13 December: Terrorism charges against Rauf are dropped. The Pakistani court finds there is no evidence that he is involved in terrorism. The British government stated this did not affect their proceedings against the other suspects.

14 December 2007: Rauf allegedly escaped from jail. Authorities say he escaped after freeing himself from handcuffs. The two police officials on duty were arrested by Islamabad police. The police also tightened security at public transport routes and especially in Rauf's native town, Mirpur. A month after this report surfaced, Rauf's lawyer denied he had escaped and said he was probably still in custody.

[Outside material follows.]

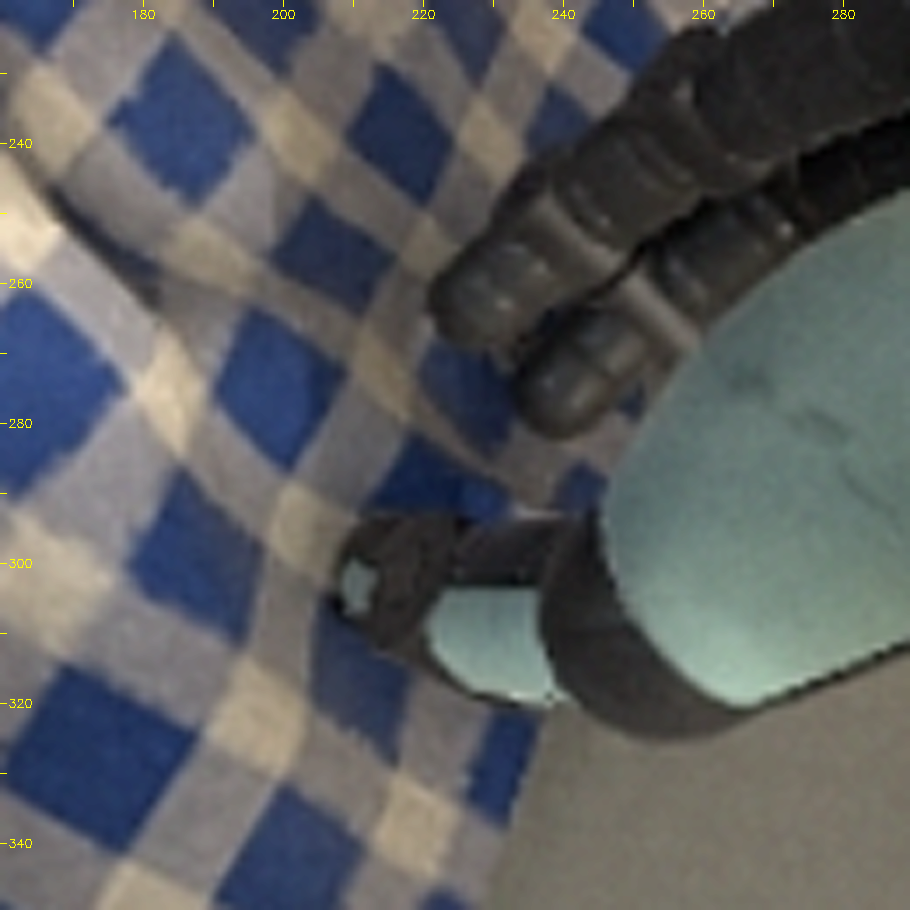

2008: Rauf had contact with Bryant Neal Vinas and other named al-Qaeda leaders before 19 August 2008 attack on Forward Operating Base Salerno, an American who joined al-Qaeda. Vinas was captured in November 2008, and convicted of participating in and supporting al-Qaeda plots in Afghanistan and the US

22 November 2008: Rauf is reportedly killed in a US missile strike in Pakistan. After the Pakistan government failed to hand over his body, his family disputed the reports and believed he was still alive.

8 April 2009: British security sources claim Rauf was the mastermind behind an alleged terror cell, the members of which were arrested in North West England. It is unclear whether they thought he was still alive at this time.

27 October 2012: Rauf's family confirmed that he was killed in a US drone strike and announced that they planned to file a wrongful death lawsuit against the British government, accusing them of assisting the US in organising the attack.